Тут мне показалось, что в комнате стало нестерпимо душно. Я,
стараясь не шуметь, распахнула окно, и прохладный ночной воздух
хлынул в мою комнатку, охладив мое разгоряченное лицо. Свеча уже
догорала, глаза быстро привыкли к темноте, царившей на улице.

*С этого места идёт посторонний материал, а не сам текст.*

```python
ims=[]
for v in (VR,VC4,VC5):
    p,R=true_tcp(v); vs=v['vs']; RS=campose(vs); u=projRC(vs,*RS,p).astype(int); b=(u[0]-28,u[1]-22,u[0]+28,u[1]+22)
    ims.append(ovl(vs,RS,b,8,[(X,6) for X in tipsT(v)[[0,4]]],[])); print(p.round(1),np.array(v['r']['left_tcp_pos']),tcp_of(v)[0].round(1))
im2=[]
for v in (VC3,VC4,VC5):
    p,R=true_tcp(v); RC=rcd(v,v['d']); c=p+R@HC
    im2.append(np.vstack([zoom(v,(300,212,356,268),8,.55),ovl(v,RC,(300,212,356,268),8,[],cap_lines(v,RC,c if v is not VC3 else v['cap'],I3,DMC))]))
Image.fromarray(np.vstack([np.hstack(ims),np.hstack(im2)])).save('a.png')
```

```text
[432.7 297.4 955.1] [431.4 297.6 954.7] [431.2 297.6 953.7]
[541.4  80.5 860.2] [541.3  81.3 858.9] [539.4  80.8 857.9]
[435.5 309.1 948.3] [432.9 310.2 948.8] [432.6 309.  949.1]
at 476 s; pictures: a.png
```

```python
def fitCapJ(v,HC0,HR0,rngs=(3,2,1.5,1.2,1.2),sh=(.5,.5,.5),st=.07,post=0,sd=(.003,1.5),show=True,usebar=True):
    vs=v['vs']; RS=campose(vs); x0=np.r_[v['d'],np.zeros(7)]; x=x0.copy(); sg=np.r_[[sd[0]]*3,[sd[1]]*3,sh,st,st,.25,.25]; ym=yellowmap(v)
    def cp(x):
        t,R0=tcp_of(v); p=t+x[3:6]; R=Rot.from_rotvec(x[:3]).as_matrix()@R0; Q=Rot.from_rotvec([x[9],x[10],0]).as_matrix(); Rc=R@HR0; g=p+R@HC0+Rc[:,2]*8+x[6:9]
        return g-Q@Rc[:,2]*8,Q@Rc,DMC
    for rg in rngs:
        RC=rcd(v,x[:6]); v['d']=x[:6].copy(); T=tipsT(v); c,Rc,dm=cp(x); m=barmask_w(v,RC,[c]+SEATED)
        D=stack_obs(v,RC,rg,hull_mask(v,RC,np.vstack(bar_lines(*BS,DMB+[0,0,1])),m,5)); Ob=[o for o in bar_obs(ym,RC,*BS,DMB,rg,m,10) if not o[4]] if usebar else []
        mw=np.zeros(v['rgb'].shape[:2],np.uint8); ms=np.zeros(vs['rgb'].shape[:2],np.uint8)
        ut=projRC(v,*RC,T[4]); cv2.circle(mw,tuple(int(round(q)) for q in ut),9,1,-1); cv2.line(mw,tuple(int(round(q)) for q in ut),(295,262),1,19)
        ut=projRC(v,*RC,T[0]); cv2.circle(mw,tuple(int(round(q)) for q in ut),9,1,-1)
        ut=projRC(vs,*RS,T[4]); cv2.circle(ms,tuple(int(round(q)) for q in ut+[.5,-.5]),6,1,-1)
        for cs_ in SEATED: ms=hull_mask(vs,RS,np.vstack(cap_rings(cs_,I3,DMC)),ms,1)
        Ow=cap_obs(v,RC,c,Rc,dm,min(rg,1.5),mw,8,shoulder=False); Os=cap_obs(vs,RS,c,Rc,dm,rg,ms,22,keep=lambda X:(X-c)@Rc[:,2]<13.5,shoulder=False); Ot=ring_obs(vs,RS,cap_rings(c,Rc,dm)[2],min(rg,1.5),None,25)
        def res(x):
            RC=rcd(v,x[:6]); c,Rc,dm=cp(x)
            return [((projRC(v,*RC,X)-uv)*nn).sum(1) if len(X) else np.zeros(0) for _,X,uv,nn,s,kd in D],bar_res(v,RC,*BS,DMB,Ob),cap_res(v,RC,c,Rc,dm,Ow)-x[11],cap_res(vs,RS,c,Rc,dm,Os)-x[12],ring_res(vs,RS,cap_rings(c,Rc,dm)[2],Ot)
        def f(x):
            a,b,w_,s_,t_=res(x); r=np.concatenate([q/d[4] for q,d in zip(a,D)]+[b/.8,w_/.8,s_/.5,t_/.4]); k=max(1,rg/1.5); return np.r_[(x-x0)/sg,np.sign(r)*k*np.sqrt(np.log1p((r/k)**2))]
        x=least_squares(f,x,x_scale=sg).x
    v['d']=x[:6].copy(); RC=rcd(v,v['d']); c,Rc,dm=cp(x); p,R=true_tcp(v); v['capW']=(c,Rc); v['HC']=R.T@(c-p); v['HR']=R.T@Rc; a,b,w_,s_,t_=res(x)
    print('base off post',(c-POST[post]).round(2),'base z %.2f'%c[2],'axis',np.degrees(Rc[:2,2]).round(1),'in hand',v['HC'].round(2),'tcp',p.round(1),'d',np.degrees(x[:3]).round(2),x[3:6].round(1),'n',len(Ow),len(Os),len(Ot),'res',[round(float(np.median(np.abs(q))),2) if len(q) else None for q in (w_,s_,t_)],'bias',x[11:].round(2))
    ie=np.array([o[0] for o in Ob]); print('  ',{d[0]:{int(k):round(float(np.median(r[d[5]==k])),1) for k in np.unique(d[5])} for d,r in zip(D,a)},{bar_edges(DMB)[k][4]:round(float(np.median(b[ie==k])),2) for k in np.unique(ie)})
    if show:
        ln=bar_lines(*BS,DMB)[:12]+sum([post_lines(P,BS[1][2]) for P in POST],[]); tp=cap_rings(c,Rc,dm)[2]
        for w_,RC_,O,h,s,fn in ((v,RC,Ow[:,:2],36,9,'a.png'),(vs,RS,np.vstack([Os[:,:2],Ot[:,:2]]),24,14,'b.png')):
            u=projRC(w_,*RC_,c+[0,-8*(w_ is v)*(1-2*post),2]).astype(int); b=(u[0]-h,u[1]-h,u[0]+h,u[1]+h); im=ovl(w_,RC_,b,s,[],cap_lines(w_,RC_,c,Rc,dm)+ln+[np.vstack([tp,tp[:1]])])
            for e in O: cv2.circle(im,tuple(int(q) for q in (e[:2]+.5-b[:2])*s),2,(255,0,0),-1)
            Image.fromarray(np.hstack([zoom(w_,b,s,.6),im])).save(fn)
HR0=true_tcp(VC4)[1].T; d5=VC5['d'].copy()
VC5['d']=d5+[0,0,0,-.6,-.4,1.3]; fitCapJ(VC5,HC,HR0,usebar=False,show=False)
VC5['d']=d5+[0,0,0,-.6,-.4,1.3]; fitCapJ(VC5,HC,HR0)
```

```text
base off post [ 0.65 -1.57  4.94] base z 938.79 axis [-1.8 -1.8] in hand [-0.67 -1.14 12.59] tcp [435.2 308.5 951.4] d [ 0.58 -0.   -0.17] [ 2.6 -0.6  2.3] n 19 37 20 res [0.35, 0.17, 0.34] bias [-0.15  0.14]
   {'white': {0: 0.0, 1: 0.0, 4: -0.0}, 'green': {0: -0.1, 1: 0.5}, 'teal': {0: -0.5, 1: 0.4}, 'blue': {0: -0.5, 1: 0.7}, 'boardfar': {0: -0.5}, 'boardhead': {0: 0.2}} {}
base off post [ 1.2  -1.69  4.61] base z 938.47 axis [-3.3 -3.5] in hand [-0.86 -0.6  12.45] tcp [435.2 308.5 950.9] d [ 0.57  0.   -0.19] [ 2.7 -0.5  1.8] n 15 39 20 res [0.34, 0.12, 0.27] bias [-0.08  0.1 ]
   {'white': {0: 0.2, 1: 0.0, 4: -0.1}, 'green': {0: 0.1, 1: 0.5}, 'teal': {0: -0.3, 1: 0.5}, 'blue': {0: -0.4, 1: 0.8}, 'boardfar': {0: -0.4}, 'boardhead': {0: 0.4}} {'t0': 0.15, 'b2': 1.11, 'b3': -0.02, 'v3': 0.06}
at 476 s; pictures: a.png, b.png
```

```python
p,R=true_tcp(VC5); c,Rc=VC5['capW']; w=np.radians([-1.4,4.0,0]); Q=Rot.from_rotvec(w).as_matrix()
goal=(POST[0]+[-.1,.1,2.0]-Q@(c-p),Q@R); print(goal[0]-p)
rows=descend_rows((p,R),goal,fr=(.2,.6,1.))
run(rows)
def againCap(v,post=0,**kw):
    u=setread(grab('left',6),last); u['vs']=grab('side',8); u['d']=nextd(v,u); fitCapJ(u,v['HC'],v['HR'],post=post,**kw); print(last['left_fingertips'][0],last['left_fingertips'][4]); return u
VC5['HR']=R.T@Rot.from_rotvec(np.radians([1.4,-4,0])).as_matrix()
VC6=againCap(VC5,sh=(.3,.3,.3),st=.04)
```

Листья старого ореха негромко шелестели, яркие звезды сияли в
небесах, и мир был объят покоем, которого мне так недоставало. Я
замерла у окна, взявшись руками за холодные прутья решетки, и
закрыла глаза.
- Доброй ночи, госпожа Эттани! - вдруг раздался негромкий голос.
- Вижу, вам не спится этой ночью? Какое совпадение!..
Я едва не взвизгнула от испуга: ко мне обращался человек,
прячущийся среди ветвей дерева! И я почти сразу же узнала его по
голосу, благо в Иллирии мне довелось разговаривать с немногими.
Конечно же, это был Вико Брана, бог весть зачем карауливший меня у
окна в темноте.
Да, бурное течение жизни в столице отличалось от неспешного
бытия провинции. Никогда еще мне не доводилось разговаривать среди
ночи с мужчиной, тайно пробравшимся к моему окну. Возможно, кому-то
в этом увиделась бы романтика, но я чувствовала в происходящем
несуразнейшую пошлость, не говоря уж об опасности. Я невольно
представила себе, что бы сказал господин Эттани, узнав о подобном
визите, и пришла в ужас. Растерянность моя привела к совершению
первой ошибки: вместо того, чтобы захлопнуть окно и переполошить
весь дом истошным криком, я в немалом удивлении произнесла:
- Господин Брана, вы с ума сошли! Что вы тут делаете?
- Я пришел с вами поговорить! - отозвался с готовностью
Вико.
- Нам не о чем с вами разговаривать, - отрезала я, уже сожалея,
что поддержала этот нелепый разговор. - Убирайтесь, пока вас не
заметили!
- Но я хотел принести вам свои извинения...
- Я в них не нуждаюсь, - и опять я прикусила свой предательский
язык.
Некоторое время мы препирались таким образом, причем я все
больше увлекалась и все меньше соображала, какую беду на себя
навлекаю. Должно быть, сказывалось то, что я вела истинно
затворническую жизнь последнее время и истосковалась по
непринужденному общению. Единственной здравой мыслью, не покинувшей
мою голову, было опасение, что наш разговор с Вико будет услышан
кем-то из поздних прохожих или слуг, и мне впоследствии будет
весьма непросто объясниться перед отцом. Забегая наперед, должна
сообщить, что эта же мысль меня и сгубила.